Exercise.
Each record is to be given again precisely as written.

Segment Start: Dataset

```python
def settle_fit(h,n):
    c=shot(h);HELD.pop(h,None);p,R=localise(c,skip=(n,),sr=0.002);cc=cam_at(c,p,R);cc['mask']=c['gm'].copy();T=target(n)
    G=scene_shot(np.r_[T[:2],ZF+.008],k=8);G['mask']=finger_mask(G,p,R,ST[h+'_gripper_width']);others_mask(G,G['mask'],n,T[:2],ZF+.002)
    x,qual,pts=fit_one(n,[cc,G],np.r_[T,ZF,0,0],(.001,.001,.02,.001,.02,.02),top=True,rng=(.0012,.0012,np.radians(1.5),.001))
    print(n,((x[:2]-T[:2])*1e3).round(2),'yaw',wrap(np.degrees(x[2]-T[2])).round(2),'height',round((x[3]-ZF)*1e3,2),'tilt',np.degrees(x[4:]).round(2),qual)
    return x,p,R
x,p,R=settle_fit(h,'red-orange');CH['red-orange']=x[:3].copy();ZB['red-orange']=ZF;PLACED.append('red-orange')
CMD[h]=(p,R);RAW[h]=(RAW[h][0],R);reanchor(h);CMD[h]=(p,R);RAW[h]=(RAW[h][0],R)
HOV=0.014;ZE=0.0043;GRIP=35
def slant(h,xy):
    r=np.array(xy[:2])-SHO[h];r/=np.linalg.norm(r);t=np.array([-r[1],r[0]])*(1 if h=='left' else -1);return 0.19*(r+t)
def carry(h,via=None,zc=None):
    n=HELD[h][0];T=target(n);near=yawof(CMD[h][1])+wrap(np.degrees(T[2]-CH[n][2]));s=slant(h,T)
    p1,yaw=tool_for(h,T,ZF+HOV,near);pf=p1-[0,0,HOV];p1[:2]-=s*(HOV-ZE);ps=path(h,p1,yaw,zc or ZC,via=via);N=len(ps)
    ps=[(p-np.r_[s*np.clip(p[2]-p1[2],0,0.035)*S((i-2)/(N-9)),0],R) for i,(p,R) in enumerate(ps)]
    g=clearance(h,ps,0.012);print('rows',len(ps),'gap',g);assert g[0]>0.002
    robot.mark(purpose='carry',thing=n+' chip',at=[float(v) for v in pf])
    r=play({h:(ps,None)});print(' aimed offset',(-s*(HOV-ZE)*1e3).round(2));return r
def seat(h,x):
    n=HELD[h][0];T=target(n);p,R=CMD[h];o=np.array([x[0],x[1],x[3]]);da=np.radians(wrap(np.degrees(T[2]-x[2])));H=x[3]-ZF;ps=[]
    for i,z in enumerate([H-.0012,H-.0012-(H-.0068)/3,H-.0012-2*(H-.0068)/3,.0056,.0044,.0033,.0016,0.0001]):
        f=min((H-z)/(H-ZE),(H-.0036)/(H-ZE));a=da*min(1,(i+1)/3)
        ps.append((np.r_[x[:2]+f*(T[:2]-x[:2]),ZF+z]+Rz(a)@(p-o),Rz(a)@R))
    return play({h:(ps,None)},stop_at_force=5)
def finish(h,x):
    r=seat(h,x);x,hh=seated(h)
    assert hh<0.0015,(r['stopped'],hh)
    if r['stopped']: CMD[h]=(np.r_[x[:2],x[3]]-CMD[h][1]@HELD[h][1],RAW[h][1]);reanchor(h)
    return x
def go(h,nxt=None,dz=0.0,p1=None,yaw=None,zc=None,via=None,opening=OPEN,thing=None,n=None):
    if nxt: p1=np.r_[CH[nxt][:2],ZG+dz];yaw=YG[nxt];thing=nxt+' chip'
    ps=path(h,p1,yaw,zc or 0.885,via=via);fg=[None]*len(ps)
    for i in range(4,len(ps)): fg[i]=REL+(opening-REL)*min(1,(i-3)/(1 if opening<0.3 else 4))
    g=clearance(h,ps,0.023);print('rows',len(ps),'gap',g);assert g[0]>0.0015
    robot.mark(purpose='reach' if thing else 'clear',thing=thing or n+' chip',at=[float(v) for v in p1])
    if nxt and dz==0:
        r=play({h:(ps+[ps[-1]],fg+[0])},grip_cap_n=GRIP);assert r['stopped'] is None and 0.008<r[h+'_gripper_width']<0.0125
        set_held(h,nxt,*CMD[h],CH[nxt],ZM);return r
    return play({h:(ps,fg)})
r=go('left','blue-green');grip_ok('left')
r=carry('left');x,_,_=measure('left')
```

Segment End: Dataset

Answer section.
```python
def settle_fit(h,n):
    c=shot(h);HELD.pop(h,None);p,R=localise(c,skip=(n,),sr=0.002);cc=cam_at(c,p,R);cc['mask']=c['gm'].copy();T=target(n)
    G=scene_shot(np.r_[T[:2],ZF+.008],k=8);G['mask']=finger_mask(G,p,R,ST[h+'_gripper_width']);others_mask(G,G['mask'],n,T[:2],ZF+.002)
    x,qual,pts=fit_one(n,[cc,G],np.r_[T,ZF,0,0],(.001,.001,.02,.001,.02,.02),top=True,rng=(.0012,.0012,np.radians(1.5),.001))
    print(n,((x[:2]-T[:2])*1e3).round(2),'yaw',wrap(np.degrees(x[2]-T[2])).round(2),'height',round((x[3]-ZF)*1e3,2),'tilt',np.degrees(x[4:]).round(2),qual)
    return x,p,R
x,p,R=settle_fit(h,'red-orange');CH['red-orange']=x[:3].copy();ZB['red-orange']=ZF;PLACED.append('red-orange')
CMD[h]=(p,R);RAW[h]=(RAW[h][0],R);reanchor(h);CMD[h]=(p,R);RAW[h]=(RAW[h][0],R)
HOV=0.014;ZE=0.0043;GRIP=35
def slant(h,xy):
    r=np.array(xy[:2])-SHO[h];r/=np.linalg.norm(r);t=np.array([-r[1],r[0]])*(1 if h=='left' else -1);return 0.19*(r+t)
def carry(h,via=None,zc=None):
    n=HELD[h][0];T=target(n);near=yawof(CMD[h][1])+wrap(np.degrees(T[2]-CH[n][2]));s=slant(h,T)
    p1,yaw=tool_for(h,T,ZF+HOV,near);pf=p1-[0,0,HOV];p1[:2]-=s*(HOV-ZE);ps=path(h,p1,yaw,zc or ZC,via=via);N=len(ps)
    ps=[(p-np.r_[s*np.clip(p[2]-p1[2],0,0.035)*S((i-2)/(N-9)),0],R) for i,(p,R) in enumerate(ps)]
    g=clearance(h,ps,0.012);print('rows',len(ps),'gap',g);assert g[0]>0.002
    robot.mark(purpose='carry',thing=n+' chip',at=[float(v) for v in pf])
    r=play({h:(ps,None)});print(' aimed offset',(-s*(HOV-ZE)*1e3).round(2));return r
def seat(h,x):
    n=HELD[h][0];T=target(n);p,R=CMD[h];o=np.array([x[0],x[1],x[3]]);da=np.radians(wrap(np.degrees(T[2]-x[2])));H=x[3]-ZF;ps=[]
    for i,z in enumerate([H-.0012,H-.0012-(H-.0068)/3,H-.0012-2*(H-.0068)/3,.0056,.0044,.0033,.0016,0.0001]):
        f=min((H-z)/(H-ZE),(H-.0036)/(H-ZE));a=da*min(1,(i+1)/3)
        ps.append((np.r_[x[:2]+f*(T[:2]-x[:2]),ZF+z]+Rz(a)@(p-o),Rz(a)@R))
    return play({h:(ps,None)},stop_at_force=5)
def finish(h,x):
    r=seat(h,x);x,hh=seated(h)
    assert hh<0.0015,(r['stopped'],hh)
    if r['stopped']: CMD[h]=(np.r_[x[:2],x[3]]-CMD[h][1]@HELD[h][1],RAW[h][1]);reanchor(h)
    return x
def go(h,nxt=None,dz=0.0,p1=None,yaw=None,zc=None,via=None,opening=OPEN,thing=None,n=None):
    if nxt: p1=np.r_[CH[nxt][:2],ZG+dz];yaw=YG[nxt];thing=nxt+' chip'
    ps=path(h,p1,yaw,zc or 0.885,via=via);fg=[None]*len(ps)
    for i in range(4,len(ps)): fg[i]=REL+(opening-REL)*min(1,(i-3)/(1 if opening<0.3 else 4))
    g=clearance(h,ps,0.023);print('rows',len(ps),'gap',g);assert g[0]>0.0015
    robot.mark(purpose='reach' if thing else 'clear',thing=thing or n+' chip',at=[float(v) for v in p1])
    if nxt and dz==0:
        r=play({h:(ps+[ps[-1]],fg+[0])},grip_cap_n=GRIP);assert r['stopped'] is None and 0.008<r[h+'_gripper_width']<0.0125
        set_held(h,nxt,*CMD[h],CH[nxt],ZM);return r
    return play({h:(ps,fg)})
r=go('left','blue-green');grip_ok('left')
r=carry('left');x,_,_=measure('left')
```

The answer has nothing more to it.